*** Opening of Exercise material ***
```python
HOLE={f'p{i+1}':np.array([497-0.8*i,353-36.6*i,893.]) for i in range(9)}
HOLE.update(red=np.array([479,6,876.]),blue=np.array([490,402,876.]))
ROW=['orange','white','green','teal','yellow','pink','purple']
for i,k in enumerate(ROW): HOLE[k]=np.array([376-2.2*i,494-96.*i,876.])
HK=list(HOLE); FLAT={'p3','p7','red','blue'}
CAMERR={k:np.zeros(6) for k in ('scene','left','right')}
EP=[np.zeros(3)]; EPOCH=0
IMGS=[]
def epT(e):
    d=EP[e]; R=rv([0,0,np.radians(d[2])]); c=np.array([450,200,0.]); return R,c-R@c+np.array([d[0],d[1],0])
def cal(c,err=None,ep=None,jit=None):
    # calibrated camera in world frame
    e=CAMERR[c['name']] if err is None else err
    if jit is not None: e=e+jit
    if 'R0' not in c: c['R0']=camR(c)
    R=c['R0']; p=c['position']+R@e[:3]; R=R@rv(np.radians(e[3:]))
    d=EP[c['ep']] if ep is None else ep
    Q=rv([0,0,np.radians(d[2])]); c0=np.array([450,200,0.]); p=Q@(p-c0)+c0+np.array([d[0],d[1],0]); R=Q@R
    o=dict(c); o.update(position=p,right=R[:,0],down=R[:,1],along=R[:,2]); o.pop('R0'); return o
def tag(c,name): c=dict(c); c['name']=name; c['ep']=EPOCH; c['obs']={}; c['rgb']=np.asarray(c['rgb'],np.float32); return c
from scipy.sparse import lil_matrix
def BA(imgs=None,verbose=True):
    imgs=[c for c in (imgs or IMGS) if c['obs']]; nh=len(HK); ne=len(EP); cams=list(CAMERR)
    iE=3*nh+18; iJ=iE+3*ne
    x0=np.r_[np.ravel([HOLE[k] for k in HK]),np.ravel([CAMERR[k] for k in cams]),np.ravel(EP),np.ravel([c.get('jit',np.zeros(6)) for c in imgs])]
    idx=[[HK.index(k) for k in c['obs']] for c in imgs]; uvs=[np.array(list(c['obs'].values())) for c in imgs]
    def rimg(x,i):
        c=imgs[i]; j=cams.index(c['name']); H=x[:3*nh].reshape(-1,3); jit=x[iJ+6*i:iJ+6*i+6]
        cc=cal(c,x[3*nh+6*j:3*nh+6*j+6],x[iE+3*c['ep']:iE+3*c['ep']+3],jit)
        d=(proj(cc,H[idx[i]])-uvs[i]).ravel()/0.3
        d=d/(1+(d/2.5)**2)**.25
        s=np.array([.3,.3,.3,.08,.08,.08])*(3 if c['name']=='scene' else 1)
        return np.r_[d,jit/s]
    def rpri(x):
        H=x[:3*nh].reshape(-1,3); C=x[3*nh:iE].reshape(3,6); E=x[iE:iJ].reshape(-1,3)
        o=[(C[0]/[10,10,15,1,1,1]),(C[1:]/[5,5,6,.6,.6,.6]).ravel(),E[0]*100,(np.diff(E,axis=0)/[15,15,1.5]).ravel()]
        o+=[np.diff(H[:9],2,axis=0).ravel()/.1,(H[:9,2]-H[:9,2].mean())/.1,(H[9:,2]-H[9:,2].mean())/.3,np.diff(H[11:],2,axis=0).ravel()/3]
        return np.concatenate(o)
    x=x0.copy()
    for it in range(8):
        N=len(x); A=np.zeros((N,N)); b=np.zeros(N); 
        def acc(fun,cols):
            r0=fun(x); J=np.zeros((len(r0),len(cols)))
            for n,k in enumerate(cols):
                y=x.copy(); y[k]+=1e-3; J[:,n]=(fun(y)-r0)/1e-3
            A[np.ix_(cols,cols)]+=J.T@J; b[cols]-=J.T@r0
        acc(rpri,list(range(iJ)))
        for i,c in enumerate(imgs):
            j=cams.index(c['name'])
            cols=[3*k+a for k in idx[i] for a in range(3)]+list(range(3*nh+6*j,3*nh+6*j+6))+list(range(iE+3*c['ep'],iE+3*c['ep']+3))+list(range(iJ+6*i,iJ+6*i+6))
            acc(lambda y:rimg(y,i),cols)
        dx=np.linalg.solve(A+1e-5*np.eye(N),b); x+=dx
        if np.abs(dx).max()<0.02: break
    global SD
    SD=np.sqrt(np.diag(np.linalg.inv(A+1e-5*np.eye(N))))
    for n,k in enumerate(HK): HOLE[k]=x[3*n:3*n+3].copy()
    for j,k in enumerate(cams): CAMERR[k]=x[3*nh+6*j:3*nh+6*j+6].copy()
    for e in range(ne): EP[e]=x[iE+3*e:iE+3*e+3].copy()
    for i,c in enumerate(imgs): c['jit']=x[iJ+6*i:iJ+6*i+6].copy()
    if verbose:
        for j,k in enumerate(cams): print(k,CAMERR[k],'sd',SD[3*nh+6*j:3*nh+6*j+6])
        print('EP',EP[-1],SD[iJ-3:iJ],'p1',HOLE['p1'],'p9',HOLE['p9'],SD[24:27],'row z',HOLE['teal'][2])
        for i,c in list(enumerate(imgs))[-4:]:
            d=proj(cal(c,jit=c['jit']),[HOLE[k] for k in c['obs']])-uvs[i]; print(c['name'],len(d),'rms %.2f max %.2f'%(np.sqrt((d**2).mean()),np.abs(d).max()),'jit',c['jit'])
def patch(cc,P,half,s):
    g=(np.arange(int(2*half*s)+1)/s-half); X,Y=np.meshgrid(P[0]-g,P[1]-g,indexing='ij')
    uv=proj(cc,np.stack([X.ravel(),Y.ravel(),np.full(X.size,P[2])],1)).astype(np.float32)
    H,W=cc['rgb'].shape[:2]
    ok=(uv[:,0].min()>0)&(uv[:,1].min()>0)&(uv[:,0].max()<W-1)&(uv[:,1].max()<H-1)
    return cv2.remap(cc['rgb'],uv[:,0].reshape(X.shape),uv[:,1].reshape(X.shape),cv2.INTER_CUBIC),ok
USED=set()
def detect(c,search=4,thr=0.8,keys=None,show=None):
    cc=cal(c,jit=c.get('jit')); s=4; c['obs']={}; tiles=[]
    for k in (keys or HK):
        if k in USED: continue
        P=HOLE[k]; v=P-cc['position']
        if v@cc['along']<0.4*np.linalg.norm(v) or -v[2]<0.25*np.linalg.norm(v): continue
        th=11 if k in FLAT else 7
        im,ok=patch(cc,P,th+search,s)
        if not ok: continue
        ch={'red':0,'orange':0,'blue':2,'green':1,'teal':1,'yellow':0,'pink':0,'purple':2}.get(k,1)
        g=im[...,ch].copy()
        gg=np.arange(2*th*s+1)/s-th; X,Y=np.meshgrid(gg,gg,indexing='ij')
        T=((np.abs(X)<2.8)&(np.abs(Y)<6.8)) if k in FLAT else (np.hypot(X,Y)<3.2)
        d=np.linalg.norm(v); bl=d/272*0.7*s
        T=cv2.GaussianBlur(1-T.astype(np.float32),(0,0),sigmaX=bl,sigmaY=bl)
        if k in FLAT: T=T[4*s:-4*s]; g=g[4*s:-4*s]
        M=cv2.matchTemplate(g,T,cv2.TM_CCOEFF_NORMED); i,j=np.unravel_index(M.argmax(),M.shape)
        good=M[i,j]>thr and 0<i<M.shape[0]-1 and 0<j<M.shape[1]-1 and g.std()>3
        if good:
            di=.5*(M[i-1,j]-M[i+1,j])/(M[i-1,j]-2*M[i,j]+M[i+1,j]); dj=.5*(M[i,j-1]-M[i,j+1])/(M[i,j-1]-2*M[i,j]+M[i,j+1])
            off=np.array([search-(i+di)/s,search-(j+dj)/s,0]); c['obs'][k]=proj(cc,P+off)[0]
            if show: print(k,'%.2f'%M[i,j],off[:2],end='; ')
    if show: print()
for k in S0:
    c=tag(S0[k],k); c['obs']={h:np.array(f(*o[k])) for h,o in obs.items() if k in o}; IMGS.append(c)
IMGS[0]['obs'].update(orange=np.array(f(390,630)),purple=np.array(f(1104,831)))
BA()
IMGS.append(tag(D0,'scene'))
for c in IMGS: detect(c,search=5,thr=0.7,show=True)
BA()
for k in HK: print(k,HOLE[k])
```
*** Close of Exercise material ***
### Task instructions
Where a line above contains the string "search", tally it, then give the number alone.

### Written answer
4